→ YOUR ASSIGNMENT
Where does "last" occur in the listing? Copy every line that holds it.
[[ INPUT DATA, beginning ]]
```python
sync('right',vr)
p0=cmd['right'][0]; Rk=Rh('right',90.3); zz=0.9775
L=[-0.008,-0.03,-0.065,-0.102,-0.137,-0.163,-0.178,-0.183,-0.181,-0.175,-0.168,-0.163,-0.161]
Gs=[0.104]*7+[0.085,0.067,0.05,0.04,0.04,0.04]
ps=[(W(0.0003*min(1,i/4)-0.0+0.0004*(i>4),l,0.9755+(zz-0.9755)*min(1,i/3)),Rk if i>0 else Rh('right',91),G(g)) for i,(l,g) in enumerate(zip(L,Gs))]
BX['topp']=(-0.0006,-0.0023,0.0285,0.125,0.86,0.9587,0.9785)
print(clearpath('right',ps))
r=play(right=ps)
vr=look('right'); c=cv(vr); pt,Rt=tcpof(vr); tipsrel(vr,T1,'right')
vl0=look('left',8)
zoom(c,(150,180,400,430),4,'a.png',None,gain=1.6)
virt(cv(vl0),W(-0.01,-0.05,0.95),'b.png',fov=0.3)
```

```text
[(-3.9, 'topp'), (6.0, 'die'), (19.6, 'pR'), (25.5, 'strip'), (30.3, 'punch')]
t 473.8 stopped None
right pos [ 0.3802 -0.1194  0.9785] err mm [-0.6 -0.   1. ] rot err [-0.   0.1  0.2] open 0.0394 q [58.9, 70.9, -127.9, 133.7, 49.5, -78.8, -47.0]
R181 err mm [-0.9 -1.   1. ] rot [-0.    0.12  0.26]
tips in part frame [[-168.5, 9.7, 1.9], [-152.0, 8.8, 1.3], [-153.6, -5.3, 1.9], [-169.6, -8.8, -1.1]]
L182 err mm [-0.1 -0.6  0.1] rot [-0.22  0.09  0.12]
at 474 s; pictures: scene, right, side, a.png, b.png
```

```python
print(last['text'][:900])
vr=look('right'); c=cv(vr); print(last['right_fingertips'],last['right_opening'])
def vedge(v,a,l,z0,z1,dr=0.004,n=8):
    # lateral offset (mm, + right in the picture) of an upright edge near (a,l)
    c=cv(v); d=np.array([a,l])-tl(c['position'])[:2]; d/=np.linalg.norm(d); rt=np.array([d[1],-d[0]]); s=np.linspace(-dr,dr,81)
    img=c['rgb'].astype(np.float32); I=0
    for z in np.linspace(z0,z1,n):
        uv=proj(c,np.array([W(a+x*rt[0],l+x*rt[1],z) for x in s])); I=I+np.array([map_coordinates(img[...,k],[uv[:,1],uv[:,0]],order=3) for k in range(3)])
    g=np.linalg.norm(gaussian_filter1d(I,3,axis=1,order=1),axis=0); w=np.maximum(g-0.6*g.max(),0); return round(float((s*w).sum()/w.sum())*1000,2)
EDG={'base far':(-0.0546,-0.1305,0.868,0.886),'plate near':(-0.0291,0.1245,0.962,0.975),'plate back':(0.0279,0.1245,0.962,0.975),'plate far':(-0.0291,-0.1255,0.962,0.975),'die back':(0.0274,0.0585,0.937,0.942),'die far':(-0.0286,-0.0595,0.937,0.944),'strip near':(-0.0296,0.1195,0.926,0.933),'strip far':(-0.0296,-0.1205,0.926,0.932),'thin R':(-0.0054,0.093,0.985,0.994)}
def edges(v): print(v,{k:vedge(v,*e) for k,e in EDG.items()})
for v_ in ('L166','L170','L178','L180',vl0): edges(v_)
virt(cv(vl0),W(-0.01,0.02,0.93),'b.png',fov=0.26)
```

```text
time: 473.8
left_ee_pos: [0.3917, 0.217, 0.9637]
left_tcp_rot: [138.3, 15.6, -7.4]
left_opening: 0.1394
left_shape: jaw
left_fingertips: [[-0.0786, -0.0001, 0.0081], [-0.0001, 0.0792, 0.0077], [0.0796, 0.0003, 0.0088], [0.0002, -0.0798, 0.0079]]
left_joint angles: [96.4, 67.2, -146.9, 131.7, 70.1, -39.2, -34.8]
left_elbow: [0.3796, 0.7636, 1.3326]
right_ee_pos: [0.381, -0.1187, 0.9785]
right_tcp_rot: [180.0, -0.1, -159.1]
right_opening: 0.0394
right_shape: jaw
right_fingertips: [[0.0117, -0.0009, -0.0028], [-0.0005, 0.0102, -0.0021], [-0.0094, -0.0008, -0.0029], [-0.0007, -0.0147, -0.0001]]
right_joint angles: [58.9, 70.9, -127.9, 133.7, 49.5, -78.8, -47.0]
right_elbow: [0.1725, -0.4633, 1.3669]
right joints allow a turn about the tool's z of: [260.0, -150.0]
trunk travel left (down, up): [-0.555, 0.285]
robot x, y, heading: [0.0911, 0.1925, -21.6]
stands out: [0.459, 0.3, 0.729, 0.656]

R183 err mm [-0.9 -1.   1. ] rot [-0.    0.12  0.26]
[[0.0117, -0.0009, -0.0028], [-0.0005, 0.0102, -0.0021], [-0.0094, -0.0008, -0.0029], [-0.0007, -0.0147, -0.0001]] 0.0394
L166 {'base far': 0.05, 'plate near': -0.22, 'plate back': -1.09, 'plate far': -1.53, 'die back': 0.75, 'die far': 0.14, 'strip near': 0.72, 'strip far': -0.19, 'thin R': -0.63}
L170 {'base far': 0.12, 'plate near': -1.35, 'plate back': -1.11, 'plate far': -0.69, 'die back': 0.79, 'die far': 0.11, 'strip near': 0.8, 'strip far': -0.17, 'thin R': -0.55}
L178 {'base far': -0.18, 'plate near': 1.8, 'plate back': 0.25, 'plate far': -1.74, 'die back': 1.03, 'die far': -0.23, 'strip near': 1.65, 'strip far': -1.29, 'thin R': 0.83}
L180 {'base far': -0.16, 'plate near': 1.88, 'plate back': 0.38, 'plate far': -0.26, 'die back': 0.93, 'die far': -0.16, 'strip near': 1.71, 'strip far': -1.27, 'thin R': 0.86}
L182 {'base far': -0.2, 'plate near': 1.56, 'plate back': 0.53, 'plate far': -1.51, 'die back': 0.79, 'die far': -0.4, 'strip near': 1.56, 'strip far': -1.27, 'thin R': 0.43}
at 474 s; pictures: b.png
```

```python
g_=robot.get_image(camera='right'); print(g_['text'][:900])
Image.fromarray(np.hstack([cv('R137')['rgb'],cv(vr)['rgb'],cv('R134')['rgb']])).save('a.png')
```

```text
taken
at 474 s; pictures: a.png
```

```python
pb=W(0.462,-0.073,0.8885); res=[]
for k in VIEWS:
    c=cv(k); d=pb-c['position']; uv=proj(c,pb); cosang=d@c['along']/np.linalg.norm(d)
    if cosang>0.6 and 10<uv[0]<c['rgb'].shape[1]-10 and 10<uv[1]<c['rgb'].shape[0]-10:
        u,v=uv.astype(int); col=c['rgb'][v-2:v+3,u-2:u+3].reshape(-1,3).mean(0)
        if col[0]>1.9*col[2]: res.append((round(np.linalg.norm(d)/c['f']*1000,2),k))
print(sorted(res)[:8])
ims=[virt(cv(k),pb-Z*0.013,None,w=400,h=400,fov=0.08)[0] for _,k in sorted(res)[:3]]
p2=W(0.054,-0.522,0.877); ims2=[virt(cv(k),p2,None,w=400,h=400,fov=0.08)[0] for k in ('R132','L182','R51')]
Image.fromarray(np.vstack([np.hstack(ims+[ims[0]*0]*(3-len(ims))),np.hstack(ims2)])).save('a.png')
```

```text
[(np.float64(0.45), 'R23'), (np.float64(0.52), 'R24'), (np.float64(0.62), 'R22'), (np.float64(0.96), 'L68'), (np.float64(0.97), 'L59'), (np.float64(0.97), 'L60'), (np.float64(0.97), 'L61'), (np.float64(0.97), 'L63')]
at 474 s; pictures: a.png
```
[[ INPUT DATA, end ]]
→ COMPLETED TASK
print(last['text'][:900])
vr=look('right'); c=cv(vr); print(last['right_fingertips'],last['right_opening'])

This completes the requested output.